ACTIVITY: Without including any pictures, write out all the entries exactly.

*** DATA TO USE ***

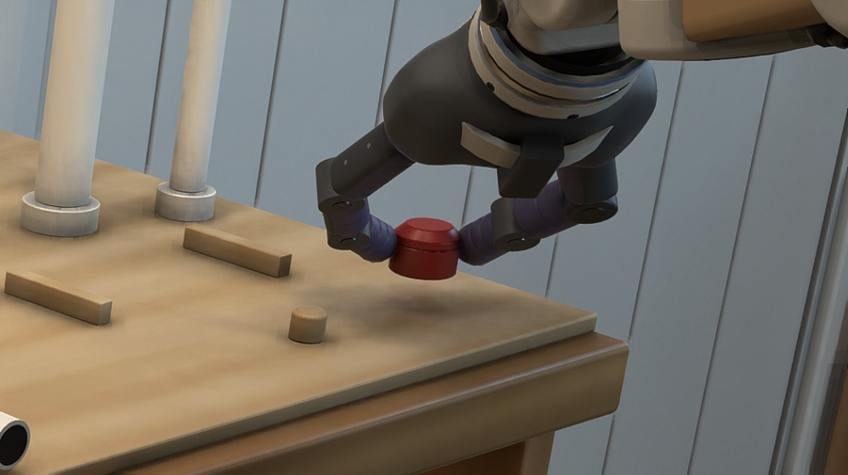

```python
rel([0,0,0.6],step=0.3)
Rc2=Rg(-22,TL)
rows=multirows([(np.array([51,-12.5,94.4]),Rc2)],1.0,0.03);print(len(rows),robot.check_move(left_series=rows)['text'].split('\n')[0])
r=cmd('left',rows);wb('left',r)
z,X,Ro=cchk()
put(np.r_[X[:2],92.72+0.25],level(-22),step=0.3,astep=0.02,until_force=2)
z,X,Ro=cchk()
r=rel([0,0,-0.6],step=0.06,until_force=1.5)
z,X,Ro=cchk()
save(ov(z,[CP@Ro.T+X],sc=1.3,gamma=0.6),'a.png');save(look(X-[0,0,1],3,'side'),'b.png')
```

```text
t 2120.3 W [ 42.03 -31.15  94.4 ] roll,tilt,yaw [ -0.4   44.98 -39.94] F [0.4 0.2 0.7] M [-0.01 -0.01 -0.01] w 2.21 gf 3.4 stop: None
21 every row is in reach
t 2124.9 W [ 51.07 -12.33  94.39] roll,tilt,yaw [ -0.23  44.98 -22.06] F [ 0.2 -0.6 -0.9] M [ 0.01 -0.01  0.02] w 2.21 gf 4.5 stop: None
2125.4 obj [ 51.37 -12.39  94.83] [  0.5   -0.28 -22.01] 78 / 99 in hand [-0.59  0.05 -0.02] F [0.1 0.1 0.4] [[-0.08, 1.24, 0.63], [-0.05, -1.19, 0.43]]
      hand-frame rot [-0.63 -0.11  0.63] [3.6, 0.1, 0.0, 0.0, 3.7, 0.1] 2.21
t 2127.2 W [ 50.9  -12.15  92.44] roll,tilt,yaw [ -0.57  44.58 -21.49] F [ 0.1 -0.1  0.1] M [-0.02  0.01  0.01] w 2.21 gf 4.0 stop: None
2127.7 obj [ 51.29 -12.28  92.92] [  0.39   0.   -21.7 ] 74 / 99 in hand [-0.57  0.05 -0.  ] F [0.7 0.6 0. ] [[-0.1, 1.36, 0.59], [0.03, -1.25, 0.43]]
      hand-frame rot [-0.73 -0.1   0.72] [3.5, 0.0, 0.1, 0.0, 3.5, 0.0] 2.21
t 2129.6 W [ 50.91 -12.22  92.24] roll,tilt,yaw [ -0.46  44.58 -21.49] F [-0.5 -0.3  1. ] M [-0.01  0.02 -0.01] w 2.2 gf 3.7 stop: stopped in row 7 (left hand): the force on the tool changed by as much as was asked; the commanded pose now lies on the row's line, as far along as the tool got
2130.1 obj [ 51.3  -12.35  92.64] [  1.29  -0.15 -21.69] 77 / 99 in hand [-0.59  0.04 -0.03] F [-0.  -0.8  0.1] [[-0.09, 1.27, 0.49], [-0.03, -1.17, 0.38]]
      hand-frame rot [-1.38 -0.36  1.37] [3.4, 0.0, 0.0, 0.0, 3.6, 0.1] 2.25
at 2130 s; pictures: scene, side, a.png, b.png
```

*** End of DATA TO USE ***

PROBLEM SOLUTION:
```python
rel([0,0,0.6],step=0.3)
Rc2=Rg(-22,TL)
rows=multirows([(np.array([51,-12.5,94.4]),Rc2)],1.0,0.03);print(len(rows),robot.check_move(left_series=rows)['text'].split('\n')[0])
r=cmd('left',rows);wb('left',r)
z,X,Ro=cchk()
put(np.r_[X[:2],92.72+0.25],level(-22),step=0.3,astep=0.02,until_force=2)
z,X,Ro=cchk()
r=rel([0,0,-0.6],step=0.06,until_force=1.5)
z,X,Ro=cchk()
save(ov(z,[CP@Ro.T+X],sc=1.3,gamma=0.6),'a.png');save(look(X-[0,0,1],3,'side'),'b.png')
```

```text
t 2120.3 W [ 42.03 -31.15  94.4 ] roll,tilt,yaw [ -0.4   44.98 -39.94] F [0.4 0.2 0.7] M [-0.01 -0.01 -0.01] w 2.21 gf 3.4 stop: None
21 every row is in reach
t 2124.9 W [ 51.07 -12.33  94.39] roll,tilt,yaw [ -0.23  44.98 -22.06] F [ 0.2 -0.6 -0.9] M [ 0.01 -0.01  0.02] w 2.21 gf 4.5 stop: None
2125.4 obj [ 51.37 -12.39  94.83] [  0.5   -0.28 -22.01] 78 / 99 in hand [-0.59  0.05 -0.02] F [0.1 0.1 0.4] [[-0.08, 1.24, 0.63], [-0.05, -1.19, 0.43]]
      hand-frame rot [-0.63 -0.11  0.63] [3.6, 0.1, 0.0, 0.0, 3.7, 0.1] 2.21
t 2127.2 W [ 50.9  -12.15  92.44] roll,tilt,yaw [ -0.57  44.58 -21.49] F [ 0.1 -0.1  0.1] M [-0.02  0.01  0.01] w 2.21 gf 4.0 stop: None
2127.7 obj [ 51.29 -12.28  92.92] [  0.39   0.   -21.7 ] 74 / 99 in hand [-0.57  0.05 -0.  ] F [0.7 0.6 0. ] [[-0.1, 1.36, 0.59], [0.03, -1.25, 0.43]]
      hand-frame rot [-0.73 -0.1   0.72] [3.5, 0.0, 0.1, 0.0, 3.5, 0.0] 2.21
t 2129.6 W [ 50.91 -12.22  92.24] roll,tilt,yaw [ -0.46  44.58 -21.49] F [-0.5 -0.3  1. ] M [-0.01  0.02 -0.01] w 2.2 gf 3.7 stop: stopped in row 7 (left hand): the force on the tool changed by as much as was asked; the commanded pose now lies on the row's line, as far along as the tool got
2130.1 obj [ 51.3  -12.35  92.64] [  1.29  -0.15 -21.69] 77 / 99 in hand [-0.59  0.04 -0.03] F [-0.  -0.8  0.1] [[-0.09, 1.27, 0.49], [-0.03, -1.17, 0.38]]
      hand-frame rot [-1.38 -0.36  1.37] [3.4, 0.0, 0.0, 0.0, 3.6, 0.1] 2.25
at 2130 s; pictures: scene, side, a.png, b.png
```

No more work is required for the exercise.